Teletrabajo

Como todos sabemos, el teletrabajo se está imponiendo en las sociedades modernas. Cada vez hay más gente que trabaja desde casa, y de hecho ya hay muchos trabajadores (no están contabilizados, claro) que hacen la mitad de la jornada laboral en la cama y la otra mitad en el baño, lo que es un increíble logro de las nuevas tecnologías y también ¿por qué no decirlo? de la libertad individual. 

Los argumentos en favor del teletrabajo son incontables.
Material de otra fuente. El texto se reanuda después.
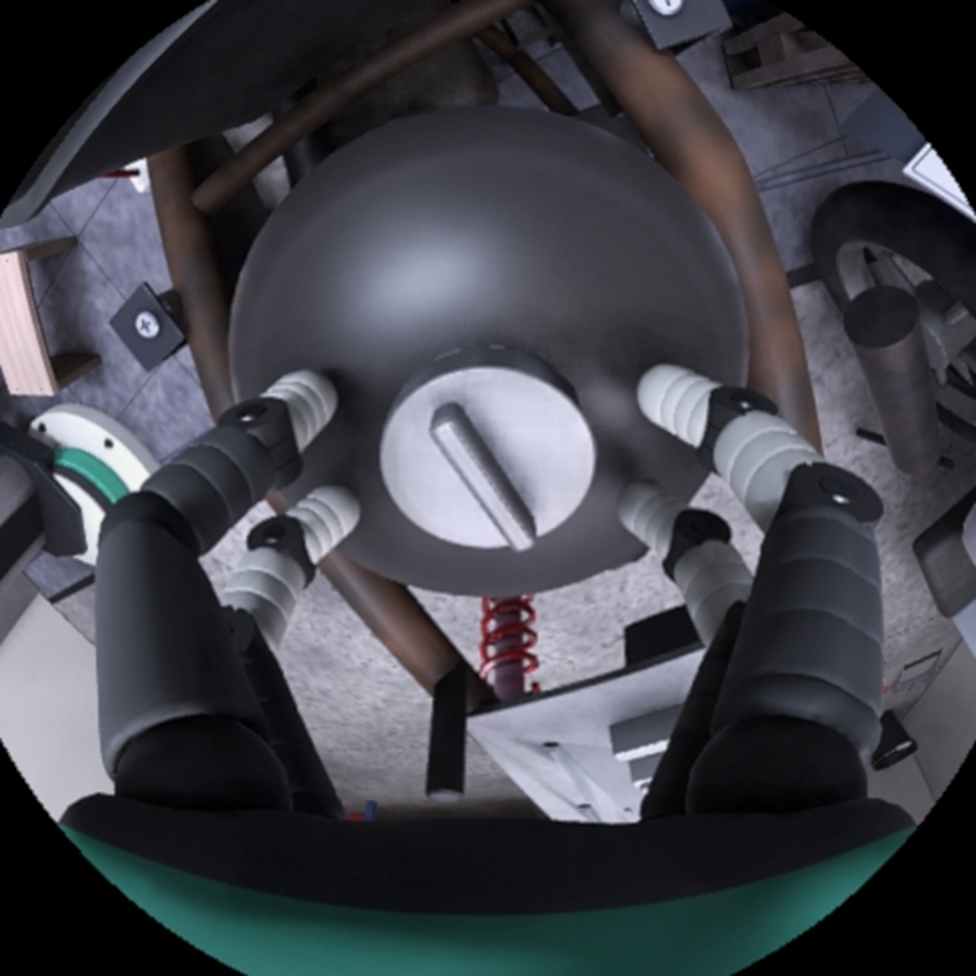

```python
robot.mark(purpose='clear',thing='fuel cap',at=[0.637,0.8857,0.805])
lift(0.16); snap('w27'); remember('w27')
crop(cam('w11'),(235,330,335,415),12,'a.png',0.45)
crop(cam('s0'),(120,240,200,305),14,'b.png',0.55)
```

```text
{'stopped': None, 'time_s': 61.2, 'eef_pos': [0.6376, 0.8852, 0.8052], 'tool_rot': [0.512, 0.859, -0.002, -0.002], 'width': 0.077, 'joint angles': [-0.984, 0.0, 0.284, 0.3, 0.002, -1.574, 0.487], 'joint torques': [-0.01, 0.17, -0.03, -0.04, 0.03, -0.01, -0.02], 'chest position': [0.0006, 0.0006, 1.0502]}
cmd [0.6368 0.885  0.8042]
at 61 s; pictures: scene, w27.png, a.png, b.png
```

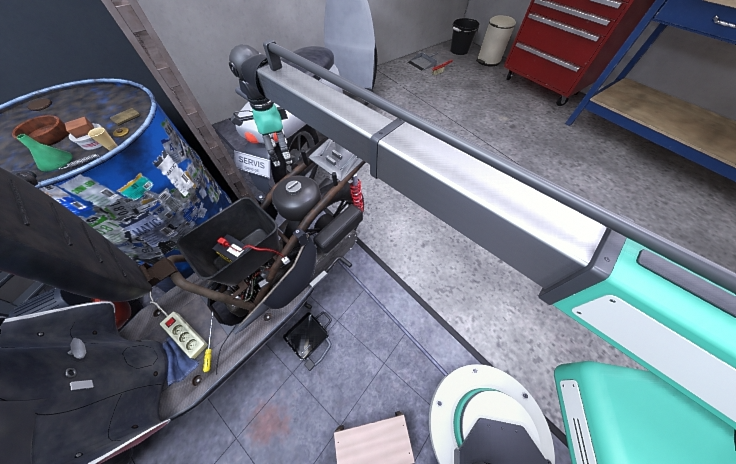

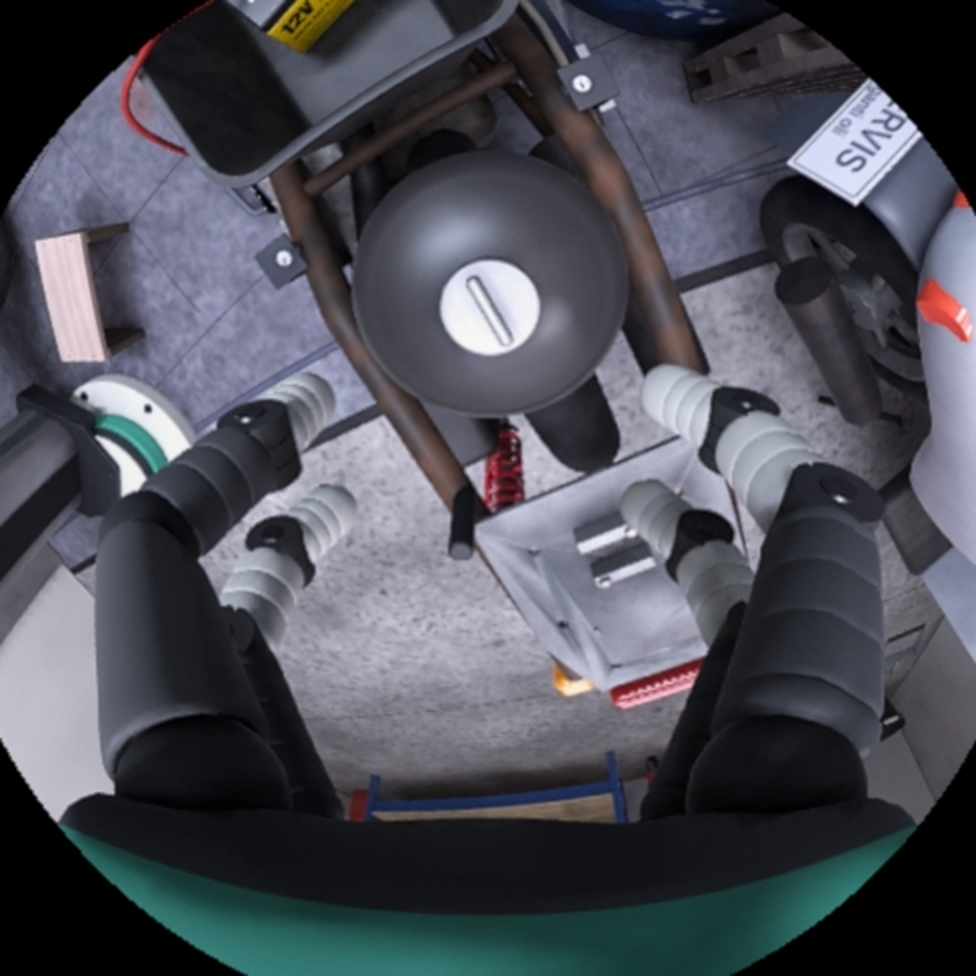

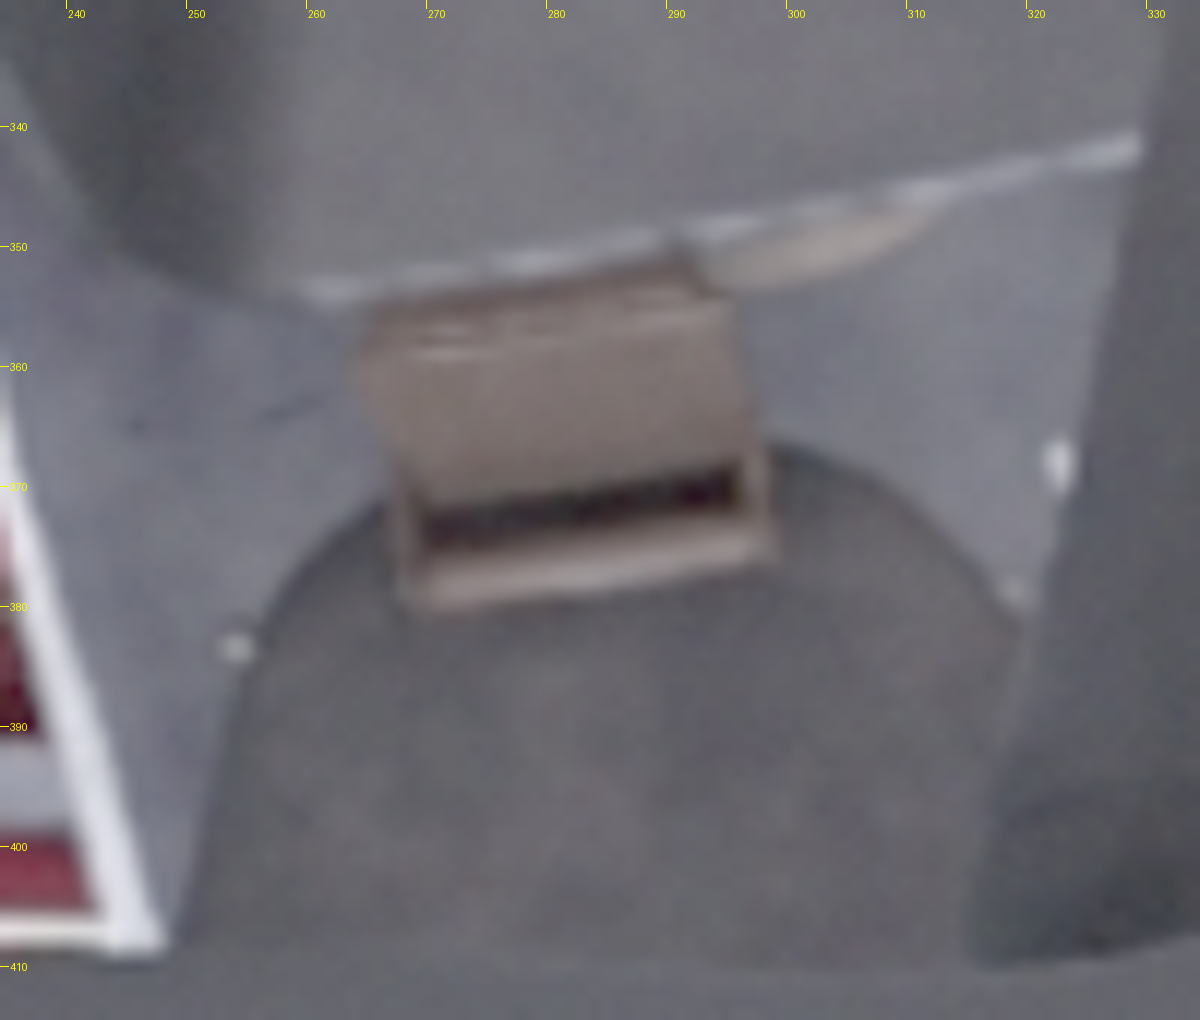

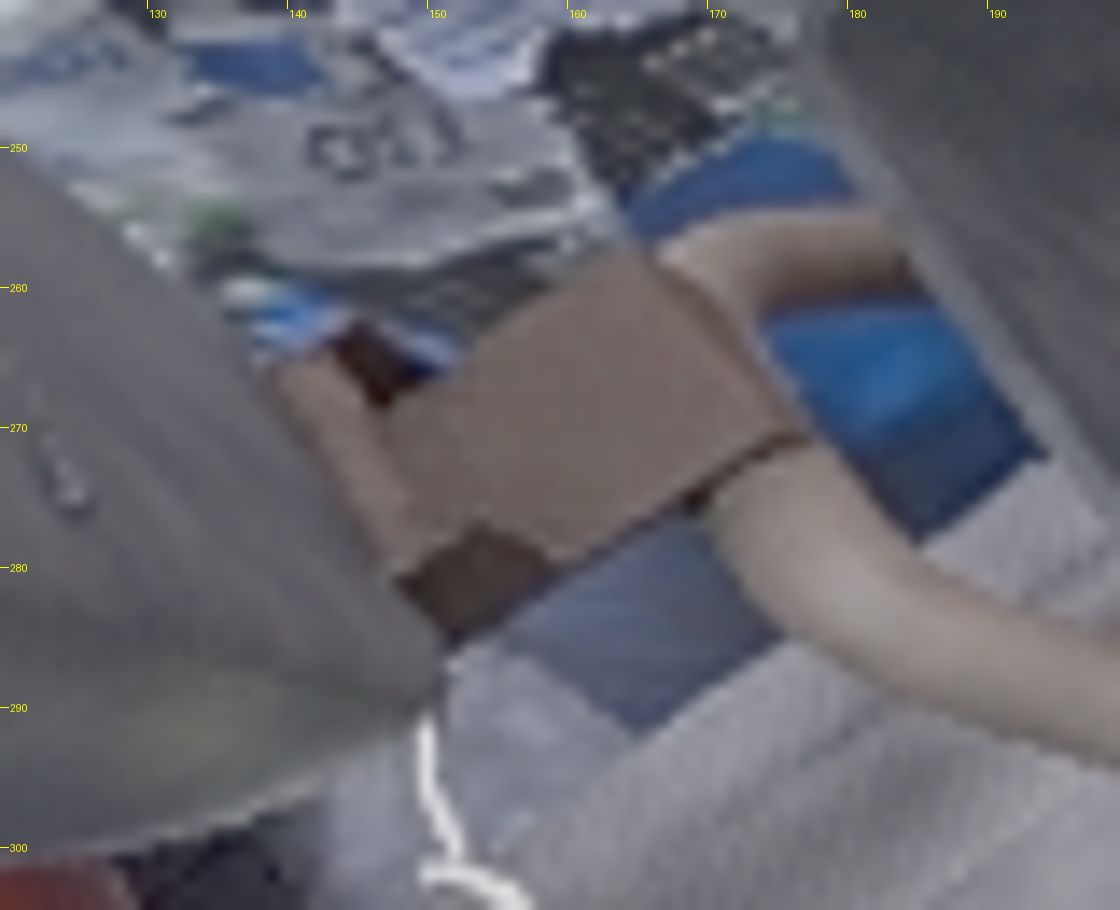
Puedes trabajar en calzoncillos sin que tu jefe te riña, puedes cambiarle los pañales a los niños al mismo tiempo que atiendes a un cliente o encargas la compra al súper, y hasta puedes procrastinar todo lo que quieras o te venga bien en cada momento. A tu aire.

Mal podía imaginar Thomas Alva Edison cuando inventó el teléfono y dijo aquella famosa primera frase a través de la línea a su empleado Watson para comprobar el funcionamiento del aparato "Señor Watson venga, quiero verle", que esa frase acabaría convirtiéndose en "Señor Watson quédese ahí, no quiero verle". Las empresas e instituciones de hoy cada vez se parecen más al productivo inventor americano, pero al revés.

A mí siempre me gustó Edison desde que en cierta ocasión siendo un crío vi por la tele la película "The Young Tom Edison" protagonizada por Mickey Rooney, con aquella escena magistral y emocionante en la que el niño Edison/Rooney, un chaval modesto, recorre su barrio a toda velocidad pidiéndole espejos prestados a todos los vecinos y monta un sistema con ellos para multiplicar la escasa luz de las pocas velas que tenían en casa, y que así un médico puediera operar a su madre con... algo más de garantías. Él no se dedicó al teletrabajo. Claro que si Edison hubiera vivido en nuestro tiempo seguramente habría sido Steve Jobs. No sé.

Lo que sí sé es que el teletrabajo cada día está más en auge. Y no solo se teletrabaja desde casa, sino desde cualquier sitio. El ministro del Interior, Juan Ignacio Zoido, trabaja desde el fútbol; el director de la DGT, Gregorio Serrano, desde Sevilla; Puigdemont desde Bruselas y Oriol Junqueras desde la cárcel de Estremera. Incluso miles de españoles en un rapto de productividad laboral inusitado tratándose precisamente de españoles, estuvieron el otro día trabajando un montón de horas extras sin cobrar desde la AP-6, un sitio bastante incómodo por cierto. 

 No quisiera acabar este artículo sin mencionar ¿cómo no? a los heroicos siete chicos del 4x4 que subieron al Angliru en plena tormenta en camiseta y chanclas, y desde allí dedicaron todos sus esfuerzos telemáticos, también durante horas, a poner a currar de una maldita vez a los equipos de emergencia y rescate asturianos y nacionales, lamentablemente sin éxito. Y es que la UME, el Samur, la Guardia Civil, los equipos de emergencia, los bomberos, los de los helicópteros y hasta los de las máquinas quitanieves son todos unos vagos de caray. Hay que fastidiarse. Ya saben, 4x4=16.